= Javier Ovando =

Honduran victim of police brutality in the United States

Javier Francisco Ovando (born c.1977) is a Honduran man who became a central figure in the LAPD Rampart scandal when he was shot and framed by corrupt Rampart officers Rafael Pérez and Nino Durden. Ovando is an immigrant to the United States and a former member of the powerful 18th Street gang. He is the recipient of the largest police misconduct settlement in Los Angeles history.

Officers Durden and Pérez entered then 19-year-old Ovando's apartment on October 12, 1996, and shot him, leaving him paralyzed. According to the officers' testimony later, they planted a gun on him and reported that the unarmed Ovando had fired on them first. Ovando, paralyzed from the waist down, was sentenced to 23 years in prison based on the officers' testimony.

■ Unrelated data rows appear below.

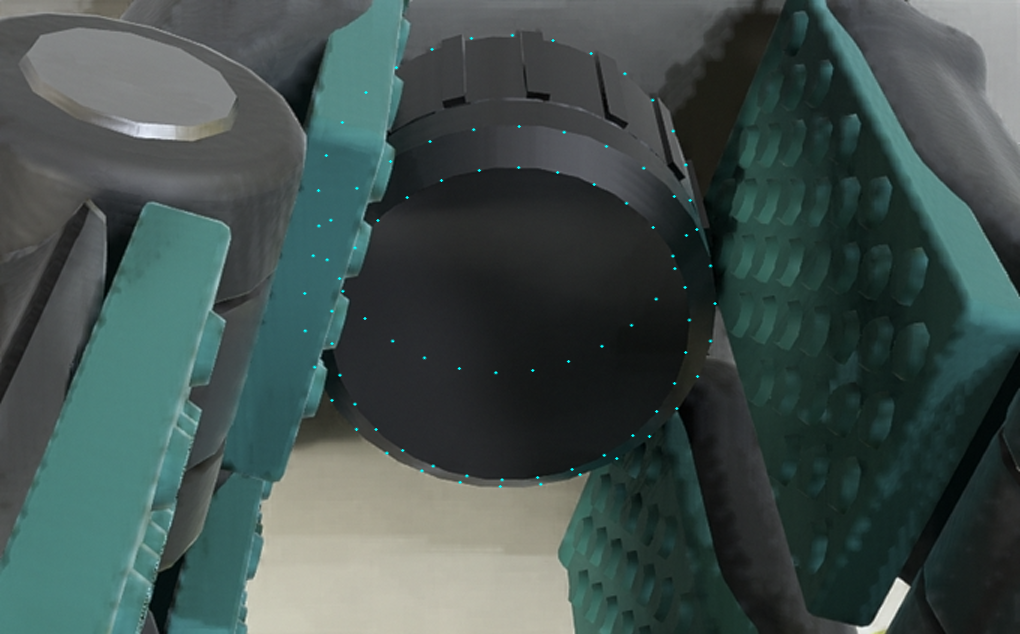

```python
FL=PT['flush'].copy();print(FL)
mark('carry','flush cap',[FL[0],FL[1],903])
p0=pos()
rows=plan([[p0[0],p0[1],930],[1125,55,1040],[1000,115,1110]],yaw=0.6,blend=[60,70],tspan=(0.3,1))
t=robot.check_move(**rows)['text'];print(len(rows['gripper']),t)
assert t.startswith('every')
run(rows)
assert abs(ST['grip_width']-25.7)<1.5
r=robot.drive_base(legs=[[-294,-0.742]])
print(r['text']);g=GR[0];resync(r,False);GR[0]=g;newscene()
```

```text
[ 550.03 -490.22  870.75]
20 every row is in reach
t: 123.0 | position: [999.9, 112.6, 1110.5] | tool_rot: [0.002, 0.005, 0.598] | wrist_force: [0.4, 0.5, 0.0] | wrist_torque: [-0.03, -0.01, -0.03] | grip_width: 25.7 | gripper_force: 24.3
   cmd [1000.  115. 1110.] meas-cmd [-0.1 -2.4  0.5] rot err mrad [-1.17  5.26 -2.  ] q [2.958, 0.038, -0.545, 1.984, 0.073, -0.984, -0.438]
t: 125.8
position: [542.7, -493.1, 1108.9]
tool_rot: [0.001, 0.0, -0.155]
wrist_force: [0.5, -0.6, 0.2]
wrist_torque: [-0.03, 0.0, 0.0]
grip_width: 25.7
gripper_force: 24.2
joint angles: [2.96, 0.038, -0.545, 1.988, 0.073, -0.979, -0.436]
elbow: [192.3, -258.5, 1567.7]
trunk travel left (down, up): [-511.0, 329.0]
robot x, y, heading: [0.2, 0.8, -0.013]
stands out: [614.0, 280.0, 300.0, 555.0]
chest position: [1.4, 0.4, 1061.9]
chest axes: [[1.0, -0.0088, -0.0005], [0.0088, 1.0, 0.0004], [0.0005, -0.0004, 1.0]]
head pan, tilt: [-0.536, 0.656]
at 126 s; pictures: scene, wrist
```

==Release and settlement==
On September 16, 1999, Ovando was released from prison after Perez recanted his earlier testimony. The District Attorney's office filed a writ of habeas corpus overturning Ovando's conviction. Ovando had spent two-and-a-half years incarcerated.

On November 21, 2000, Ovando received a $15 million settlement, the largest police misconduct settlement in Los Angeles history.

In 2008, Ovando fled from an attempted traffic stop and led police officers on an hour long high speed pursuit. He was subsequently charged with felony evading and assault on a police officer.